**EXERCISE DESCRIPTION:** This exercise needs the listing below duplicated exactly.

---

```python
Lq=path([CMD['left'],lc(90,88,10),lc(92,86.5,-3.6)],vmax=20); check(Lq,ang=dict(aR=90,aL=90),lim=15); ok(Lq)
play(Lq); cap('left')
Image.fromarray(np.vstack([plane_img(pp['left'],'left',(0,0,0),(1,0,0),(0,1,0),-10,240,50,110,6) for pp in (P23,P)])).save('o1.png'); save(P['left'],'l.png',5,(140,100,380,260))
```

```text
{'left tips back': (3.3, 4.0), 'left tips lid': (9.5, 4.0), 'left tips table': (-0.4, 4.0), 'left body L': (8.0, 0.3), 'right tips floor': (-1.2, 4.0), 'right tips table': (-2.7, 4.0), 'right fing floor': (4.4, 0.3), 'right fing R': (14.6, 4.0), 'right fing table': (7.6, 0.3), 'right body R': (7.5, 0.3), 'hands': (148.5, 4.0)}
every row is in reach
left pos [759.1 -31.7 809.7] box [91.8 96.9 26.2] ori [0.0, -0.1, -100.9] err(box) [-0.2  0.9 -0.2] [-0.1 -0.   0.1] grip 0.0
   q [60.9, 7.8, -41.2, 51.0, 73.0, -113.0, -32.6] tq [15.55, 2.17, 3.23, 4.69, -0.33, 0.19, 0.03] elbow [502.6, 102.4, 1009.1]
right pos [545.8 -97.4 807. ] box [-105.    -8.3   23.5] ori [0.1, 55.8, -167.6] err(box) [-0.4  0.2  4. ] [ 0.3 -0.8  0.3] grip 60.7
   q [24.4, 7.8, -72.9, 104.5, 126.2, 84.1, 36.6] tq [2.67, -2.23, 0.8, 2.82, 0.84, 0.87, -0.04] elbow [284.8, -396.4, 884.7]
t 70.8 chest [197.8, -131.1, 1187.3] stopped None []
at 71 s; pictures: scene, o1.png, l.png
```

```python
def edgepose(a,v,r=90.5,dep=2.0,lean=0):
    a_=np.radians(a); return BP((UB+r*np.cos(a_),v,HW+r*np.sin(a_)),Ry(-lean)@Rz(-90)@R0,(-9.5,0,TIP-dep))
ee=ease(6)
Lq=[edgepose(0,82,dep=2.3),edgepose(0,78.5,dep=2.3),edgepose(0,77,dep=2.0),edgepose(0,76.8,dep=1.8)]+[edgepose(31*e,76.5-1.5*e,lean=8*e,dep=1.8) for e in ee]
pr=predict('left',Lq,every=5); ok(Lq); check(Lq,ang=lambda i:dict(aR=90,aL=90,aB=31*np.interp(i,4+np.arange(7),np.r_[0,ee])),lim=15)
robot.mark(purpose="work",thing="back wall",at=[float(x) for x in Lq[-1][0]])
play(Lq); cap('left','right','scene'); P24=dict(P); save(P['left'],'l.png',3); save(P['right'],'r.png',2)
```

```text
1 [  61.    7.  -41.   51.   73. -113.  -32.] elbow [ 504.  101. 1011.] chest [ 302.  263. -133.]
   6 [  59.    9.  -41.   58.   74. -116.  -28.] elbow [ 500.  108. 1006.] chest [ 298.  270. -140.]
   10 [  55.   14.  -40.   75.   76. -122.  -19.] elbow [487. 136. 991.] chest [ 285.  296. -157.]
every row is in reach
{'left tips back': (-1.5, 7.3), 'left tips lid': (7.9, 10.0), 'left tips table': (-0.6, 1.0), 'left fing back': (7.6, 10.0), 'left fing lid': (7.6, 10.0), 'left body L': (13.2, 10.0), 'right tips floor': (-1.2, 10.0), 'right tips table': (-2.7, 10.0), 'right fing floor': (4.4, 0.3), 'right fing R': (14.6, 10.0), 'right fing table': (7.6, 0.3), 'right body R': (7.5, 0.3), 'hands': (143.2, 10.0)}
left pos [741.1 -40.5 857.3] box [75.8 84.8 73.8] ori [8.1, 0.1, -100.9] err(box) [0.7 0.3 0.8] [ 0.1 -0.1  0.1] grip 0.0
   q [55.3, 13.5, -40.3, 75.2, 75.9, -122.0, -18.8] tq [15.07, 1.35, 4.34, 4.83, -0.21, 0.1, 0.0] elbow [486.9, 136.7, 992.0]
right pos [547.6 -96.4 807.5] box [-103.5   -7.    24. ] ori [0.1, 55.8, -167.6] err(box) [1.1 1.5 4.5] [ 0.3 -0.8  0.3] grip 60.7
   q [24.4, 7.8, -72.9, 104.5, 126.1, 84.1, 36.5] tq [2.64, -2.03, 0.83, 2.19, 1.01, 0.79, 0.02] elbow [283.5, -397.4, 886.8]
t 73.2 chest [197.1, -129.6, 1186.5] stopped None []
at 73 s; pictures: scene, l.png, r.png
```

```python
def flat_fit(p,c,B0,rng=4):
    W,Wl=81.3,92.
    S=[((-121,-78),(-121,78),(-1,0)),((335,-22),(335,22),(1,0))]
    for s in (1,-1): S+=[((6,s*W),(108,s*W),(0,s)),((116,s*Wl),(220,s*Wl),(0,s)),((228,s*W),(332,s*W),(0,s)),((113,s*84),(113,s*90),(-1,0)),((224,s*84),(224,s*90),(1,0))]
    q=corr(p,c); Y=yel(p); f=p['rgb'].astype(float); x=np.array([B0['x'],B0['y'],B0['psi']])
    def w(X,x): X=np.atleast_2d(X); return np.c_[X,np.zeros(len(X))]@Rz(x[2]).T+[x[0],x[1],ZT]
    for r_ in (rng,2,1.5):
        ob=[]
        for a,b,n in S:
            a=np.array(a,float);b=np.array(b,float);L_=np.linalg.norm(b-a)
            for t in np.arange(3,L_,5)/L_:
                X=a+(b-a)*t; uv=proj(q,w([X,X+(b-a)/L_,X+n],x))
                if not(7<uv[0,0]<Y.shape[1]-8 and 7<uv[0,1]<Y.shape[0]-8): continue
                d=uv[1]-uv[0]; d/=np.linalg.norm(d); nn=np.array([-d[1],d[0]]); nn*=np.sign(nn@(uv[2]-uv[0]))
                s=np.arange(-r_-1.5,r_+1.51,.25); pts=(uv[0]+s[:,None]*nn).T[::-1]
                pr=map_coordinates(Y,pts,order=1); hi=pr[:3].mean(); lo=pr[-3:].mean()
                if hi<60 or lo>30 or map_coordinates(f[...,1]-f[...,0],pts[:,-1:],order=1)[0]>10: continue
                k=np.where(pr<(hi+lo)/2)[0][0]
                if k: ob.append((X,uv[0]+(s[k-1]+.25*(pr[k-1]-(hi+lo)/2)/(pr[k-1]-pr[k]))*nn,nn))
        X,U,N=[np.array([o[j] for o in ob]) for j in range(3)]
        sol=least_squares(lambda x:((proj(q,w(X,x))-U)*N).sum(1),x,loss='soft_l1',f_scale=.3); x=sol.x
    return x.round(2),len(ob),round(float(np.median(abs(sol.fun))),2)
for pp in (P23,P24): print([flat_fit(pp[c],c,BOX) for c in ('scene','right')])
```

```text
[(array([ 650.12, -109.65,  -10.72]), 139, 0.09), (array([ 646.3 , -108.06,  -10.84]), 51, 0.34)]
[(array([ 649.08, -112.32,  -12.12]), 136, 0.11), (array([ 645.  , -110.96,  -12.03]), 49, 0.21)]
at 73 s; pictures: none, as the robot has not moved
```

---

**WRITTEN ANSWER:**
```python
Lq=path([CMD['left'],lc(90,88,10),lc(92,86.5,-3.6)],vmax=20); check(Lq,ang=dict(aR=90,aL=90),lim=15); ok(Lq)
play(Lq); cap('left')
Image.fromarray(np.vstack([plane_img(pp['left'],'left',(0,0,0),(1,0,0),(0,1,0),-10,240,50,110,6) for pp in (P23,P)])).save('o1.png'); save(P['left'],'l.png',5,(140,100,380,260))
```

```text
{'left tips back': (3.3, 4.0), 'left tips lid': (9.5, 4.0), 'left tips table': (-0.4, 4.0), 'left body L': (8.0, 0.3), 'right tips floor': (-1.2, 4.0), 'right tips table': (-2.7, 4.0), 'right fing floor': (4.4, 0.3), 'right fing R': (14.6, 4.0), 'right fing table': (7.6, 0.3), 'right body R': (7.5, 0.3), 'hands': (148.5, 4.0)}
every row is in reach
left pos [759.1 -31.7 809.7] box [91.8 96.9 26.2] ori [0.0, -0.1, -100.9] err(box) [-0.2  0.9 -0.2] [-0.1 -0.   0.1] grip 0.0
   q [60.9, 7.8, -41.2, 51.0, 73.0, -113.0, -32.6] tq [15.55, 2.17, 3.23, 4.69, -0.33, 0.19, 0.03] elbow [502.6, 102.4, 1009.1]
right pos [545.8 -97.4 807. ] box [-105.    -8.3   23.5] ori [0.1, 55.8, -167.6] err(box) [-0.4  0.2  4. ] [ 0.3 -0.8  0.3] grip 60.7
   q [24.4, 7.8, -72.9, 104.5, 126.2, 84.1, 36.6] tq [2.67, -2.23, 0.8, 2.82, 0.84, 0.87, -0.04] elbow [284.8, -396.4, 884.7]
t 70.8 chest [197.8, -131.1, 1187.3] stopped None []
at 71 s; pictures: scene, o1.png, l.png
```

```python
def edgepose(a,v,r=90.5,dep=2.0,lean=0):
    a_=np.radians(a); return BP((UB+r*np.cos(a_),v,HW+r*np.sin(a_)),Ry(-lean)@Rz(-90)@R0,(-9.5,0,TIP-dep))
ee=ease(6)
Lq=[edgepose(0,82,dep=2.3),edgepose(0,78.5,dep=2.3),edgepose(0,77,dep=2.0),edgepose(0,76.8,dep=1.8)]+[edgepose(31*e,76.5-1.5*e,lean=8*e,dep=1.8) for e in ee]
pr=predict('left',Lq,every=5); ok(Lq); check(Lq,ang=lambda i:dict(aR=90,aL=90,aB=31*np.interp(i,4+np.arange(7),np.r_[0,ee])),lim=15)
robot.mark(purpose="work",thing="back wall",at=[float(x) for x in Lq[-1][0]])
play(Lq); cap('left','right','scene'); P24=dict(P); save(P['left'],'l.png',3); save(P['right'],'r.png',2)
```

```text
1 [  61.    7.  -41.   51.   73. -113.  -32.] elbow [ 504.  101. 1011.] chest [ 302.  263. -133.]
   6 [  59.    9.  -41.   58.   74. -116.  -28.] elbow [ 500.  108. 1006.] chest [ 298.  270. -140.]
   10 [  55.   14.  -40.   75.   76. -122.  -19.] elbow [487. 136. 991.] chest [ 285.  296. -157.]
every row is in reach
{'left tips back': (-1.5, 7.3), 'left tips lid': (7.9, 10.0), 'left tips table': (-0.6, 1.0), 'left fing back': (7.6, 10.0), 'left fing lid': (7.6, 10.0), 'left body L': (13.2, 10.0), 'right tips floor': (-1.2, 10.0), 'right tips table': (-2.7, 10.0), 'right fing floor': (4.4, 0.3), 'right fing R': (14.6, 10.0), 'right fing table': (7.6, 0.3), 'right body R': (7.5, 0.3), 'hands': (143.2, 10.0)}
left pos [741.1 -40.5 857.3] box [75.8 84.8 73.8] ori [8.1, 0.1, -100.9] err(box) [0.7 0.3 0.8] [ 0.1 -0.1  0.1] grip 0.0
   q [55.3, 13.5, -40.3, 75.2, 75.9, -122.0, -18.8] tq [15.07, 1.35, 4.34, 4.83, -0.21, 0.1, 0.0] elbow [486.9, 136.7, 992.0]
right pos [547.6 -96.4 807.5] box [-103.5   -7.    24. ] ori [0.1, 55.8, -167.6] err(box) [1.1 1.5 4.5] [ 0.3 -0.8  0.3] grip 60.7
   q [24.4, 7.8, -72.9, 104.5, 126.1, 84.1, 36.5] tq [2.64, -2.03, 0.83, 2.19, 1.01, 0.79, 0.02] elbow [283.5, -397.4, 886.8]
t 73.2 chest [197.1, -129.6, 1186.5] stopped None []
at 73 s; pictures: scene, l.png, r.png
```

```python
def flat_fit(p,c,B0,rng=4):
    W,Wl=81.3,92.
    S=[((-121,-78),(-121,78),(-1,0)),((335,-22),(335,22),(1,0))]
    for s in (1,-1): S+=[((6,s*W),(108,s*W),(0,s)),((116,s*Wl),(220,s*Wl),(0,s)),((228,s*W),(332,s*W),(0,s)),((113,s*84),(113,s*90),(-1,0)),((224,s*84),(224,s*90),(1,0))]
    q=corr(p,c); Y=yel(p); f=p['rgb'].astype(float); x=np.array([B0['x'],B0['y'],B0['psi']])
    def w(X,x): X=np.atleast_2d(X); return np.c_[X,np.zeros(len(X))]@Rz(x[2]).T+[x[0],x[1],ZT]
    for r_ in (rng,2,1.5):
        ob=[]
        for a,b,n in S:
            a=np.array(a,float);b=np.array(b,float);L_=np.linalg.norm(b-a)
            for t in np.arange(3,L_,5)/L_:
                X=a+(b-a)*t; uv=proj(q,w([X,X+(b-a)/L_,X+n],x))
                if not(7<uv[0,0]<Y.shape[1]-8 and 7<uv[0,1]<Y.shape[0]-8): continue
                d=uv[1]-uv[0]; d/=np.linalg.norm(d); nn=np.array([-d[1],d[0]]); nn*=np.sign(nn@(uv[2]-uv[0]))
                s=np.arange(-r_-1.5,r_+1.51,.25); pts=(uv[0]+s[:,None]*nn).T[::-1]
                pr=map_coordinates(Y,pts,order=1); hi=pr[:3].mean(); lo=pr[-3:].mean()
                if hi<60 or lo>30 or map_coordinates(f[...,1]-f[...,0],pts[:,-1:],order=1)[0]>10: continue
                k=np.where(pr<(hi+lo)/2)[0][0]
                if k: ob.append((X,uv[0]+(s[k-1]+.25*(pr[k-1]-(hi+lo)/2)/(pr[k-1]-pr[k]))*nn,nn))
        X,U,N=[np.array([o[j] for o in ob]) for j in range(3)]
        sol=least_squares(lambda x:((proj(q,w(X,x))-U)*N).sum(1),x,loss='soft_l1',f_scale=.3); x=sol.x
    return x.round(2),len(ob),round(float(np.median(abs(sol.fun))),2)
for pp in (P23,P24): print([flat_fit(pp[c],c,BOX) for c in ('scene','right')])
```

```text
[(array([ 650.12, -109.65,  -10.72]), 139, 0.09), (array([ 646.3 , -108.06,  -10.84]), 51, 0.34)]
[(array([ 649.08, -112.32,  -12.12]), 136, 0.11), (array([ 645.  , -110.96,  -12.03]), 49, 0.21)]
at 73 s; pictures: none, as the robot has not moved
```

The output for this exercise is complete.